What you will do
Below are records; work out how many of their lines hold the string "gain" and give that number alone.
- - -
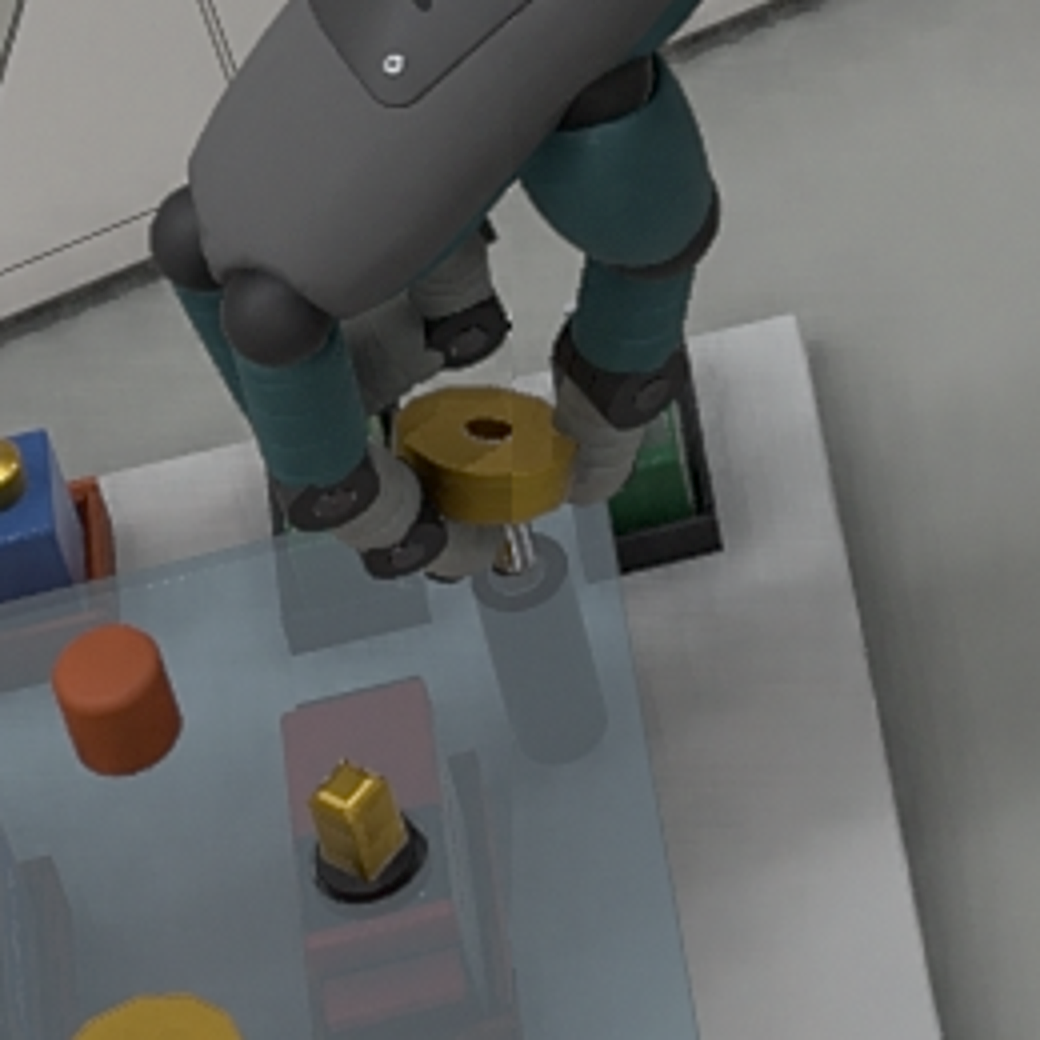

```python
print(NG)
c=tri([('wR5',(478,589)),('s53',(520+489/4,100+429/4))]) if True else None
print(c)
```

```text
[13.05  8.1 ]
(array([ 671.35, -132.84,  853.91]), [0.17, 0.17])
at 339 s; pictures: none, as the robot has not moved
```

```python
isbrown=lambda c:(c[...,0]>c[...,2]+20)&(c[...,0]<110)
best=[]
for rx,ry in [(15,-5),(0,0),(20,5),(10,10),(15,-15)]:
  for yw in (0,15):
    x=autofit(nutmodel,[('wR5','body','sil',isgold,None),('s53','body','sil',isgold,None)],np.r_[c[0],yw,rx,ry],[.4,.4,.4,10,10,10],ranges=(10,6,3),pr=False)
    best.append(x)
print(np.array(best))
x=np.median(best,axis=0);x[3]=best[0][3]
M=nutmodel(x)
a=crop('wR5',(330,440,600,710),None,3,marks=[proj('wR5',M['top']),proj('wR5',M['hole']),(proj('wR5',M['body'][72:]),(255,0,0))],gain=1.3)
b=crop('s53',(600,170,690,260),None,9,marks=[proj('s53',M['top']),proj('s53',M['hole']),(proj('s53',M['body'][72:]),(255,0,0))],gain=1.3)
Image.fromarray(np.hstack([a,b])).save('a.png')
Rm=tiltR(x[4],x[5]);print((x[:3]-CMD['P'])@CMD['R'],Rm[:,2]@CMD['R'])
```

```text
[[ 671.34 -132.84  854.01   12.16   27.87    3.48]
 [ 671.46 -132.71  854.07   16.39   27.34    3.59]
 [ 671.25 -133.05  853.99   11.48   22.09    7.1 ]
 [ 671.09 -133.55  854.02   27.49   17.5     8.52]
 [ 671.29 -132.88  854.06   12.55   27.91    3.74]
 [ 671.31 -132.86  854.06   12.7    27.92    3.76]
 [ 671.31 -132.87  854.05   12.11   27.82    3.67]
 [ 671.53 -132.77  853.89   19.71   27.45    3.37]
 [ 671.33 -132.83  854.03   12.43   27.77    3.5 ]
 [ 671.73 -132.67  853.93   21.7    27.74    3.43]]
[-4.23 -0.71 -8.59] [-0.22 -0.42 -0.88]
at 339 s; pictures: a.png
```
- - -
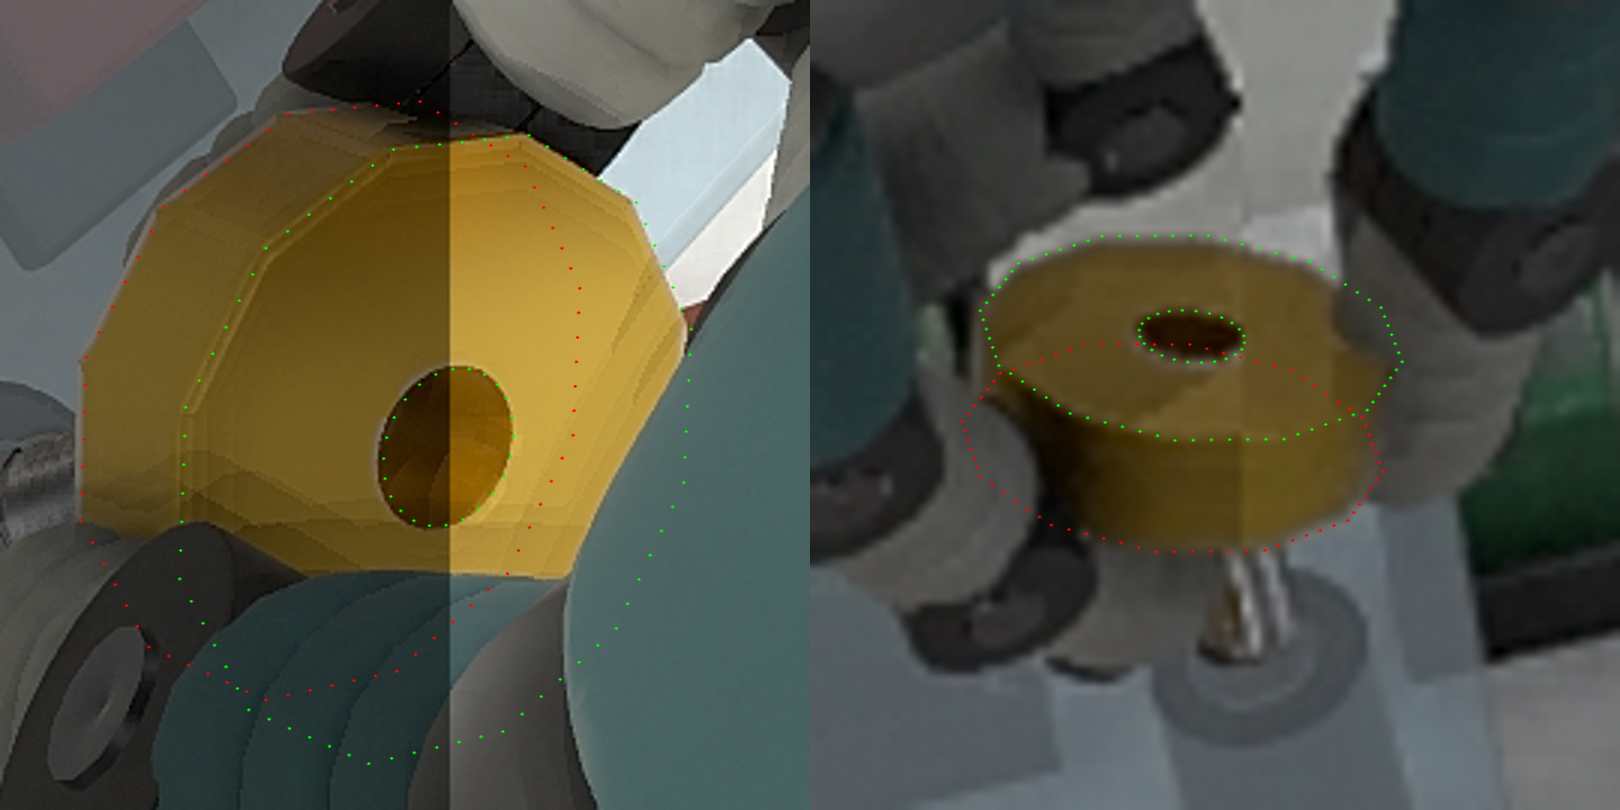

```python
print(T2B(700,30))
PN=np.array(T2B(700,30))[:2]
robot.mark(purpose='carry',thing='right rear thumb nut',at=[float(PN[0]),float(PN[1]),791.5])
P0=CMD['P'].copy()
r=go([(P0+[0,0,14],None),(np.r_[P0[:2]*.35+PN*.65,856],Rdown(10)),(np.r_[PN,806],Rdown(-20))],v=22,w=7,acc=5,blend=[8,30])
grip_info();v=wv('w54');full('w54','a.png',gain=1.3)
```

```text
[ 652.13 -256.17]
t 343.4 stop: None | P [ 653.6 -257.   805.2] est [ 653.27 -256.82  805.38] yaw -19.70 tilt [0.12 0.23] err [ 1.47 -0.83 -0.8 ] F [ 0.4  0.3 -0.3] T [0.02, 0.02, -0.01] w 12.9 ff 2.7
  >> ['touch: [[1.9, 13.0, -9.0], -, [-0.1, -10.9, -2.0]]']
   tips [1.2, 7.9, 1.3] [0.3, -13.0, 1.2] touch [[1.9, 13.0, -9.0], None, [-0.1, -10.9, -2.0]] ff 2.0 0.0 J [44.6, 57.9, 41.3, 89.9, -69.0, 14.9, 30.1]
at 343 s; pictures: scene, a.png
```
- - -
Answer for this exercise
3